SOFIA (Bulgaria), November 13 (SeeNews) – Bulgarian cast iron foundry Tchugunoleene will cut staff by a quarter due to decline in its exports caused by the global financial turmoil, the company said on Thursday.
“The management will lay off 25% of the staff alongside with other measures to cut spending,” Tchugunoleene’s CEO, Vladimir Popov, said in a statement.
The company hopes it will be able to continue production, albeit in reduced volumes, he added.
Local media reported earlier that other companies in Bulgaria’s metal sector are also suffering from lower global prices for their products and some have started cutting jobs. The country’s two chemical fertilizer plants, Agropolichim and Neochim, which are leaders in their sector in southeast Europe, have also said they will temporarily halt operations in view of the crisis.

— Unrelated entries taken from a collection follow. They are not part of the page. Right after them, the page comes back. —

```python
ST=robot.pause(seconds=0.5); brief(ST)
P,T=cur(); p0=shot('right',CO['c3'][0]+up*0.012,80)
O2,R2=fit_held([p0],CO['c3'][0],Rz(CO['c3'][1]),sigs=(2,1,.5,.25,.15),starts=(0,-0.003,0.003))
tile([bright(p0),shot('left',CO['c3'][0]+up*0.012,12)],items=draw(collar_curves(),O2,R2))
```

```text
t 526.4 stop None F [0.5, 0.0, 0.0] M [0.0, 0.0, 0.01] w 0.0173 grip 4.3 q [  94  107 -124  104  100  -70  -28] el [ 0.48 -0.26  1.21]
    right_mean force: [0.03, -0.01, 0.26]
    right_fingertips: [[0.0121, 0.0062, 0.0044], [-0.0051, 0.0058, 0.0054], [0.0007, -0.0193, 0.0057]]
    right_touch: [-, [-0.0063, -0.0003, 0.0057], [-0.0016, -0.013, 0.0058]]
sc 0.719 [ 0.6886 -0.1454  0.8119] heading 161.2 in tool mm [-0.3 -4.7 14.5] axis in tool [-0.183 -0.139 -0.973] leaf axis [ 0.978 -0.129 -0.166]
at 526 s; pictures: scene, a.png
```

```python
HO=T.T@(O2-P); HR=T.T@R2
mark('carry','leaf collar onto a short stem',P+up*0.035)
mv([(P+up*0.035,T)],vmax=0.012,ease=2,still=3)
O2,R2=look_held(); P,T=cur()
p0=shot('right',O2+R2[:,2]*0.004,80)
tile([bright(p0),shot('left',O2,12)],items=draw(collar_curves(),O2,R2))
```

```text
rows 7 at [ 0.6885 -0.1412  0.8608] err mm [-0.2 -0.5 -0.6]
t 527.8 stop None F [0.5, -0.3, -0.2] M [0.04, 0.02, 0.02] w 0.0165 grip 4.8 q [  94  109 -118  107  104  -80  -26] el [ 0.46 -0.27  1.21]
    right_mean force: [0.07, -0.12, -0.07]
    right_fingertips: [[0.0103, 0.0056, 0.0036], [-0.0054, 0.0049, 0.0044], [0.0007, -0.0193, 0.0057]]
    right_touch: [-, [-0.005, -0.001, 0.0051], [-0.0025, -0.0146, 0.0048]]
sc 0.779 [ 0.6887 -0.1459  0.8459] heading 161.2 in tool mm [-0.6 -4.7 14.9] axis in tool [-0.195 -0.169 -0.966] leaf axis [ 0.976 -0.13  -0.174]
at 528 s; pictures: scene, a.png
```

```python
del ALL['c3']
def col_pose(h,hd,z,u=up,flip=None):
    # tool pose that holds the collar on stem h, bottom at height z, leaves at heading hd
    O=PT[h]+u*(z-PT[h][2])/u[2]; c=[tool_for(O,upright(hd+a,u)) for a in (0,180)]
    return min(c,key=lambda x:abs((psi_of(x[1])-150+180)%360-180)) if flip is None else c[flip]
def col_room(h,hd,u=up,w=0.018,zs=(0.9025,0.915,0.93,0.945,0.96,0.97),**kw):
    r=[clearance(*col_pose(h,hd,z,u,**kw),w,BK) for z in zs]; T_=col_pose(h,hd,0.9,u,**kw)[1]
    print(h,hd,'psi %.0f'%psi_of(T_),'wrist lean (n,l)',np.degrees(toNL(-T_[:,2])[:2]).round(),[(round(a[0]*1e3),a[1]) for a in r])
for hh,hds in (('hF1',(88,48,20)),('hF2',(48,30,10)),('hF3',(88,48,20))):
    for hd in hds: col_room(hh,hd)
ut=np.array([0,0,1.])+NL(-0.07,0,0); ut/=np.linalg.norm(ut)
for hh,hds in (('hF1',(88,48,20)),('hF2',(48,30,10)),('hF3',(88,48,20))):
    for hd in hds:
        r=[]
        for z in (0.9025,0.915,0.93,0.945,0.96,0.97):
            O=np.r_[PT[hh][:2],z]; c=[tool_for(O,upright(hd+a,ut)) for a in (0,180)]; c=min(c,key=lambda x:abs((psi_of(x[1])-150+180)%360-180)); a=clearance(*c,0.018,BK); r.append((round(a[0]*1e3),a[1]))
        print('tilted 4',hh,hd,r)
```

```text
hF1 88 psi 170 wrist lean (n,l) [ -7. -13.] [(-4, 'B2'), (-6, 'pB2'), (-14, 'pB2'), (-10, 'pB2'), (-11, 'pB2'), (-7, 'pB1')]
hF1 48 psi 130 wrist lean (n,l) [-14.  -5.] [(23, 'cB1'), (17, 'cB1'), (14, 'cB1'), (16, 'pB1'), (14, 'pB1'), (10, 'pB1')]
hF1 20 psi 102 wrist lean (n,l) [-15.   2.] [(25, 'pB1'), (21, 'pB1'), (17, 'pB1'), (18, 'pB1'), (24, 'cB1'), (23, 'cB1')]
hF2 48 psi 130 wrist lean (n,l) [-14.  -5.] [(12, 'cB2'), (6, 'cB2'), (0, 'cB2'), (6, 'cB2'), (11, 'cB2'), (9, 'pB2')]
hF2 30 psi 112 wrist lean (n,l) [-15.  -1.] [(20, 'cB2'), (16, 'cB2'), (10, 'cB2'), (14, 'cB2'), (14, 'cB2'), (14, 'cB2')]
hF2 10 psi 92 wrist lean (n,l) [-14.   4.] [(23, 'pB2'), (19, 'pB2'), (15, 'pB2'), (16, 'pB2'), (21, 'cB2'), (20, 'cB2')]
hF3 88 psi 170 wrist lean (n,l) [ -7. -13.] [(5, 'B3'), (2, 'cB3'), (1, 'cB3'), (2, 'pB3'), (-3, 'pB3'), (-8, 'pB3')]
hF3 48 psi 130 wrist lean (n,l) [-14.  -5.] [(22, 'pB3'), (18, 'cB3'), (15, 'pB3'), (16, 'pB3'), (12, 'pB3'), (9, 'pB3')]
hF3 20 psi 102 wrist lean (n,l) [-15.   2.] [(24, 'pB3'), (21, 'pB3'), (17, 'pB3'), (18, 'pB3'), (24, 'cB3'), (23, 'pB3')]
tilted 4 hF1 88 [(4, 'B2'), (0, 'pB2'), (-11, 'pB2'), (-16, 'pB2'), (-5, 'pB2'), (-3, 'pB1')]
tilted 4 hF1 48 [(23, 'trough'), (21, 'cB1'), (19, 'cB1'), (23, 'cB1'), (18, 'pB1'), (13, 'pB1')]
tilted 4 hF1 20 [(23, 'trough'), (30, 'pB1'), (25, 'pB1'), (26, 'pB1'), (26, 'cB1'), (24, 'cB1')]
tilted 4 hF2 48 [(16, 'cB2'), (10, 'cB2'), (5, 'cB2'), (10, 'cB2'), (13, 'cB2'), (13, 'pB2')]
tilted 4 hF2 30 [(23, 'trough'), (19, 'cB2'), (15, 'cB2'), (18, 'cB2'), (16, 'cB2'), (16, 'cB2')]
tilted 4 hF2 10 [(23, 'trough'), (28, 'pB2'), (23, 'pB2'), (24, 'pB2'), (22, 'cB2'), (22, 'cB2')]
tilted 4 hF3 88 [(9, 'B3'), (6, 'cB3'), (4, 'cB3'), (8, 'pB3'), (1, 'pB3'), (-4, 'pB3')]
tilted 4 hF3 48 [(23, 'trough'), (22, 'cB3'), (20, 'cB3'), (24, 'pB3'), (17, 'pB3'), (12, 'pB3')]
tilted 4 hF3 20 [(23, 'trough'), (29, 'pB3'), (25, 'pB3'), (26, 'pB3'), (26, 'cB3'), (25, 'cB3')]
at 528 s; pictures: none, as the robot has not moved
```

Although the cabinet in Sofia says that the global crisis would only have an indirect effect on the country, which has no direct exposure to toxic U.S. securities, the global financial turmoil seems to have hit the Bulgaria’s emerging economy much harder than expected as metals and chemicals are the key export items for the European Union newcomer, which depends on foreign cash inflow to balance out its huge current account deficit, analysts say.
Tchugunoleene exports nearly 85% of its output and a drop in orders from its key markets like Italy, Germany and France has put it in “an extraordinary situation”, the company said.
It turned to a half-year net loss of 1.16 million levs ($742,700/598,600 euro) from a net profit of 484,000 levs a year earlier due to rising prices of raw materials and energy supplies.
Tchugunoleene produced 14,936 tonnes of iron castings in the first half of 2008, up 15% on the year. Earlier this year Tchugunoleene said it expects its pre-tax profit to reach 2.23 million levs this year on the back of a projected 52.5% rise in sales revenue.
The company stock lost 21.12% on Thursday to 5.9 levs in turnover of some 500 shares.